Pension Credit is counted as income when your local council is working out how much you should pay towards your care home fees (apart from the savings disregard – see 'Income'). So your local council will want to make sure that you are claiming Pension Credit if you are entitled to it. This is because it will mean that it has to contribute less towards your fees, saving your council money.
Disability benefits
If you are receiving Attendance Allowance or Disability Living Allowance (care component) when you move into a care home and the local council is contributing to the cost of your fees, your Attendance Allowance or Disability Living Allowance (care component) will be stopped after four weeks.
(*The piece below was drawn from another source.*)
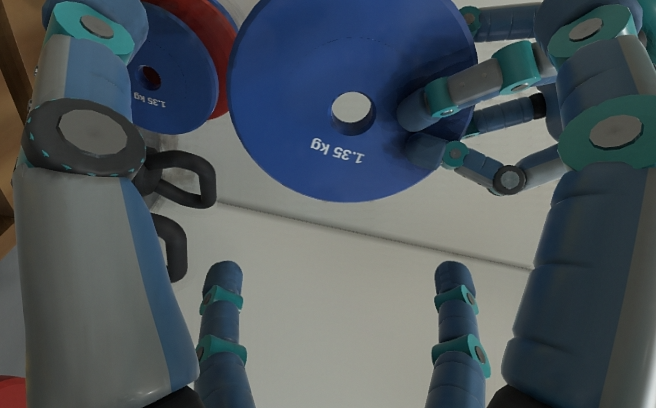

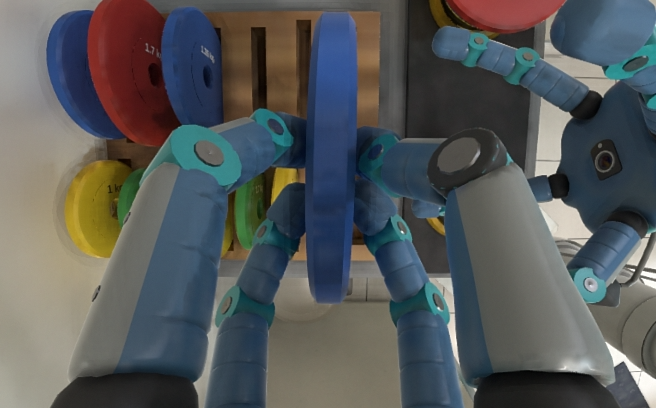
Your Disability Living Allowance (mobility component) is not affected when you move into a care home and you will continue to receive it.
However, if you are getting Attendance Allowance or Disability Living Allowance (care component) when you move into a care home and you are paying the full cost of your place yourself, without help from the local council, you will continue to get your benefit. You can also claim Pension Credit without it affecting your Attendance Allowance or Disability Living Allowance.
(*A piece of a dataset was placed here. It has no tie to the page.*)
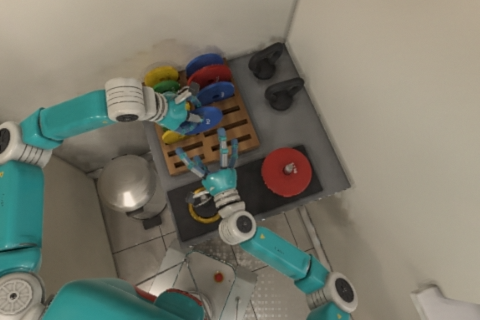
If you are getting help from the local council to pay your fees under a deferred payments arrangement, but you will pay the local council back once you have sold your property, you can continue to claim Attendance Allowance or Disability Living Allowance (care component).
In Scotland, if you are claiming Attendance Allowance or Disability Living Allowance (care component) and getting help from the local council to pay for your personal care, your benefit will stop after four weeks.
If you would like more advice on how your benefits will be affected when you move into a care home, contact our free advice service SeniorLine on 0808 800 6565 (0808 808 7575 in Northern Ireland).

Temporary residents
If you are in a care home for a temporary stay, the local council is not obliged to do a full means test for the first eight weeks. It just has to charge a reasonable amount.
If it does a full means test it can’t include the value of your home as capital. It also has to take into account liabilities that you still have for maintaining your home, such as standing charges for utilities, house insurance and Council Tax. If it does not allow you enough to cover these costs, you should use the local council complaints procedure – see 'Making a Complaint'.
It should also ignore any benefits that you receive towards your housing costs such as Housing Benefit or any amount towards housing costs you receive as part of Pension Credit. In addition, it should ignore any Attendance Allowance or Disability Living Allowance you receive.
If you are a single temporary resident, the rules for Pension Credit are the same as if you were still living in your own home. However, if you are a member of a couple and you go into a care home on a temporary basis, you will still be treated as a couple for Pension Credit. When working out how much you have to pay towards the cost of your care, the local council has to leave the person still at home with enough to live on. If you are in this position, you should get some advice from an advice service such as SeniorLine on 0808 800 6565 (0808 808 7575 in Northern Ireland).
Temporary absences from the home
It is up to the local council whether it will continue to fund your place in a care home if you are absent: for example, if you go into hospital. You should check your local council’s policy on this before you go into care.